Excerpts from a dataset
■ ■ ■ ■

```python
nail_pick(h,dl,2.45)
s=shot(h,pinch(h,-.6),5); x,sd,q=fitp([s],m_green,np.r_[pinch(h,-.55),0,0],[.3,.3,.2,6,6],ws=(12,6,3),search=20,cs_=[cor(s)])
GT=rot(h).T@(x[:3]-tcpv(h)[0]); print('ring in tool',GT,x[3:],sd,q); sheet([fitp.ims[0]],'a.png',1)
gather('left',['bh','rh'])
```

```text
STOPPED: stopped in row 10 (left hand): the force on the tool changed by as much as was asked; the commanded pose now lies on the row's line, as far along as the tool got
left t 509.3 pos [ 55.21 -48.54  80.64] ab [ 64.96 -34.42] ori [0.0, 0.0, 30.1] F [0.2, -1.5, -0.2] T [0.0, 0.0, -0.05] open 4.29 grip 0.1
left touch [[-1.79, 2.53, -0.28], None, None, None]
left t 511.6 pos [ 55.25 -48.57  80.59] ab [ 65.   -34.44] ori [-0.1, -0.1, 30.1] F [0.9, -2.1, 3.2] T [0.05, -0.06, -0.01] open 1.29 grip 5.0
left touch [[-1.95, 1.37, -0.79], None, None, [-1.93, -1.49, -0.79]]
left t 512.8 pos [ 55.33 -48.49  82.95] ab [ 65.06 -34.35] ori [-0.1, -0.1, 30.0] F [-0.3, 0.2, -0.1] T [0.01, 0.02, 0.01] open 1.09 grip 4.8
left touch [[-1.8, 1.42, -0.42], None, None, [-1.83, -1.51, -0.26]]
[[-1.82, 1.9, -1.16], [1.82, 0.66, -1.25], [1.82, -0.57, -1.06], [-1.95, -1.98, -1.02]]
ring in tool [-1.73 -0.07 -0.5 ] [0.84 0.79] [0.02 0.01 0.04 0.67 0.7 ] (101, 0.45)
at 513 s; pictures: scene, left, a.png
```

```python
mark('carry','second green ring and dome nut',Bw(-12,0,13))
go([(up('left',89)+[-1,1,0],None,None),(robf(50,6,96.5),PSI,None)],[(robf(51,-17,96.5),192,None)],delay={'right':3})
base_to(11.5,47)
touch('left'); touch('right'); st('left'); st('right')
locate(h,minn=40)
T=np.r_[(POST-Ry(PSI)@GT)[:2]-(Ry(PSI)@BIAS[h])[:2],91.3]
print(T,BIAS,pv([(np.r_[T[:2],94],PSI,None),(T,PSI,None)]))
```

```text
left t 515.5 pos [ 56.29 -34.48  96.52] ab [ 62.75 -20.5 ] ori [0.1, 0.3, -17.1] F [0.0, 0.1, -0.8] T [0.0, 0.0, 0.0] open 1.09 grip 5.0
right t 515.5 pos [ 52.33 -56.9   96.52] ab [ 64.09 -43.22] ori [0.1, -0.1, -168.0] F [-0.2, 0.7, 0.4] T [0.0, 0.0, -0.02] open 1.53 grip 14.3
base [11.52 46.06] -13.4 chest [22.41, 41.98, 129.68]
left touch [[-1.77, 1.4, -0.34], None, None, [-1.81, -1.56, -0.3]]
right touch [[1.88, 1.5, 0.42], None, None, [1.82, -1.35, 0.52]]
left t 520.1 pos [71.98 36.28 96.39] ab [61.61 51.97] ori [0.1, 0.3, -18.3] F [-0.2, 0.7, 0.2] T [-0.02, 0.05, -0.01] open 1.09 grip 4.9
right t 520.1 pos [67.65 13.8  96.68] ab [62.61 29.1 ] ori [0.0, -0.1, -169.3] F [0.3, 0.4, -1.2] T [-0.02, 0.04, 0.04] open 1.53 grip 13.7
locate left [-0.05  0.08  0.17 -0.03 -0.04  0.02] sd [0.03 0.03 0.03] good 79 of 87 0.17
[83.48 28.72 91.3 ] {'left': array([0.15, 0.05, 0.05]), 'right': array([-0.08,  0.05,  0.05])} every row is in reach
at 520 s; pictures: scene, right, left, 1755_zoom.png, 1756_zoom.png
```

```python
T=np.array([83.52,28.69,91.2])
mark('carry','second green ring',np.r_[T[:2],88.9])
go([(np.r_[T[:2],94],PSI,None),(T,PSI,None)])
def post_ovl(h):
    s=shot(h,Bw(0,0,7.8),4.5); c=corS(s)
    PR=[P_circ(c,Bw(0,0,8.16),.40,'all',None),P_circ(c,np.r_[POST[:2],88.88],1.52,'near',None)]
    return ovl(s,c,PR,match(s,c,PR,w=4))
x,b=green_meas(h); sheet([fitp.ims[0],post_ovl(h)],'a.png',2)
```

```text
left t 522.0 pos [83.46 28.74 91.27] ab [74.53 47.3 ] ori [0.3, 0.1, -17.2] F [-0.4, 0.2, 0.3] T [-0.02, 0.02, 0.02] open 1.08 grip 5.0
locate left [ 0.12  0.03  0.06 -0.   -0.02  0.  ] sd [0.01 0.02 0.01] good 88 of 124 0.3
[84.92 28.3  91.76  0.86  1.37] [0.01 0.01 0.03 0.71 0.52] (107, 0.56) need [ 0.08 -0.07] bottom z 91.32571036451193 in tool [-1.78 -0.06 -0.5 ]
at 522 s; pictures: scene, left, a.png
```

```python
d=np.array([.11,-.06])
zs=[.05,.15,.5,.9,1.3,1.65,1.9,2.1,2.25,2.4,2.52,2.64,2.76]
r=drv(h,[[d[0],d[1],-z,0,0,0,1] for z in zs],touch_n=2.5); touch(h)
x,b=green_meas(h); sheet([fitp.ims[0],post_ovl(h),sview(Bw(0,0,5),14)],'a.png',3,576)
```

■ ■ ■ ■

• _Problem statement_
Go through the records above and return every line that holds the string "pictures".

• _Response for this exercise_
at 513 s; pictures: scene, left, a.png
at 520 s; pictures: scene, right, left, 1755_zoom.png, 1756_zoom.png
at 522 s; pictures: scene, left, a.png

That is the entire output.